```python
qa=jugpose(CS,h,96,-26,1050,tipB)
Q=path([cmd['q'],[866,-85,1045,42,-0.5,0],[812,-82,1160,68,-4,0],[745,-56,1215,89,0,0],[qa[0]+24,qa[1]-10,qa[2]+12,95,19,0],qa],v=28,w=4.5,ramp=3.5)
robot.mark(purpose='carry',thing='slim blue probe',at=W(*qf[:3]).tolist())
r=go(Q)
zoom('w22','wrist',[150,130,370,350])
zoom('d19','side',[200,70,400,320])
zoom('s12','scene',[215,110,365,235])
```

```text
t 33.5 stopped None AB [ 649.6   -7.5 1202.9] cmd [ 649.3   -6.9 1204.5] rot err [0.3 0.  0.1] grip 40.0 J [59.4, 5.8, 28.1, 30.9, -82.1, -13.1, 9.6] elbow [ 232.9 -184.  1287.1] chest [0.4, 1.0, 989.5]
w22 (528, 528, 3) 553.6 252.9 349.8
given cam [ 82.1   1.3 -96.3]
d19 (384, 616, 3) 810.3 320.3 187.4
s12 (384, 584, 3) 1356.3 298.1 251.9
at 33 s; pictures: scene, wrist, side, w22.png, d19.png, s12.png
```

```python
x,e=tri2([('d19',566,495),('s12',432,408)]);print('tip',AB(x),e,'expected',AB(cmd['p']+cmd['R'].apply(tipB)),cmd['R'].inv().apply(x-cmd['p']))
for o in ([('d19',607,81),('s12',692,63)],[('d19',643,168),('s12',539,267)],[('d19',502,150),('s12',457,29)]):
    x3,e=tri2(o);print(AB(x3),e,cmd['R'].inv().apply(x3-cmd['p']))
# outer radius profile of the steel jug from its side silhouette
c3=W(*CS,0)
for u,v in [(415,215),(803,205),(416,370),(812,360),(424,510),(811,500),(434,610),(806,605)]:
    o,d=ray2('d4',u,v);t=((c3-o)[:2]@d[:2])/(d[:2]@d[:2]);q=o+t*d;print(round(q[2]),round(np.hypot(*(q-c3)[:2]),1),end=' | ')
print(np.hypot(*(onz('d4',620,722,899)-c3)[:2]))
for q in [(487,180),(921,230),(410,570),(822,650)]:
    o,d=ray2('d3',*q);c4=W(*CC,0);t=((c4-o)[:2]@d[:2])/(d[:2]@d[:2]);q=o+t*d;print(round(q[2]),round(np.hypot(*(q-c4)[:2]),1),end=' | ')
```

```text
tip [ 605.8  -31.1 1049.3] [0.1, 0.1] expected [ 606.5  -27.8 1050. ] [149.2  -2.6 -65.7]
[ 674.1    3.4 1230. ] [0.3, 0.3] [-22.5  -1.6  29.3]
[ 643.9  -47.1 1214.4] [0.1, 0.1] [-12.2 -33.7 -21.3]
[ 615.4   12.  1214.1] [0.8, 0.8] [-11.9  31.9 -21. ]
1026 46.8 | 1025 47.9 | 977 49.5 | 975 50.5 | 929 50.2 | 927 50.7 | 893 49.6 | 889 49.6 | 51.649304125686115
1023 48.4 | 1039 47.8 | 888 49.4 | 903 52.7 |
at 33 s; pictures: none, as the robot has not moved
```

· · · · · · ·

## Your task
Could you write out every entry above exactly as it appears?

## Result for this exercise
```python
qa=jugpose(CS,h,96,-26,1050,tipB)
Q=path([cmd['q'],[866,-85,1045,42,-0.5,0],[812,-82,1160,68,-4,0],[745,-56,1215,89,0,0],[qa[0]+24,qa[1]-10,qa[2]+12,95,19,0],qa],v=28,w=4.5,ramp=3.5)
robot.mark(purpose='carry',thing='slim blue probe',at=W(*qf[:3]).tolist())
r=go(Q)
zoom('w22','wrist',[150,130,370,350])
zoom('d19','side',[200,70,400,320])
zoom('s12','scene',[215,110,365,235])
```

```text
t 33.5 stopped None AB [ 649.6   -7.5 1202.9] cmd [ 649.3   -6.9 1204.5] rot err [0.3 0.  0.1] grip 40.0 J [59.4, 5.8, 28.1, 30.9, -82.1, -13.1, 9.6] elbow [ 232.9 -184.  1287.1] chest [0.4, 1.0, 989.5]
w22 (528, 528, 3) 553.6 252.9 349.8
given cam [ 82.1   1.3 -96.3]
d19 (384, 616, 3) 810.3 320.3 187.4
s12 (384, 584, 3) 1356.3 298.1 251.9
at 33 s; pictures: scene, wrist, side, w22.png, d19.png, s12.png
```

```python
x,e=tri2([('d19',566,495),('s12',432,408)]);print('tip',AB(x),e,'expected',AB(cmd['p']+cmd['R'].apply(tipB)),cmd['R'].inv().apply(x-cmd['p']))
for o in ([('d19',607,81),('s12',692,63)],[('d19',643,168),('s12',539,267)],[('d19',502,150),('s12',457,29)]):
    x3,e=tri2(o);print(AB(x3),e,cmd['R'].inv().apply(x3-cmd['p']))
# outer radius profile of the steel jug from its side silhouette
c3=W(*CS,0)
for u,v in [(415,215),(803,205),(416,370),(812,360),(424,510),(811,500),(434,610),(806,605)]:
    o,d=ray2('d4',u,v);t=((c3-o)[:2]@d[:2])/(d[:2]@d[:2]);q=o+t*d;print(round(q[2]),round(np.hypot(*(q-c3)[:2]),1),end=' | ')
print(np.hypot(*(onz('d4',620,722,899)-c3)[:2]))
for q in [(487,180),(921,230),(410,570),(822,650)]:
    o,d=ray2('d3',*q);c4=W(*CC,0);t=((c4-o)[:2]@d[:2])/(d[:2]@d[:2]);q=o+t*d;print(round(q[2]),round(np.hypot(*(q-c4)[:2]),1),end=' | ')
```

```text
tip [ 605.8  -31.1 1049.3] [0.1, 0.1] expected [ 606.5  -27.8 1050. ] [149.2  -2.6 -65.7]
[ 674.1    3.4 1230. ] [0.3, 0.3] [-22.5  -1.6  29.3]
[ 643.9  -47.1 1214.4] [0.1, 0.1] [-12.2 -33.7 -21.3]
[ 615.4   12.  1214.1] [0.8, 0.8] [-11.9  31.9 -21. ]
1026 46.8 | 1025 47.9 | 977 49.5 | 975 50.5 | 929 50.2 | 927 50.7 | 893 49.6 | 889 49.6 | 51.649304125686115
1023 48.4 | 1039 47.8 | 888 49.4 | 903 52.7 |
at 33 s; pictures: none, as the robot has not moved
```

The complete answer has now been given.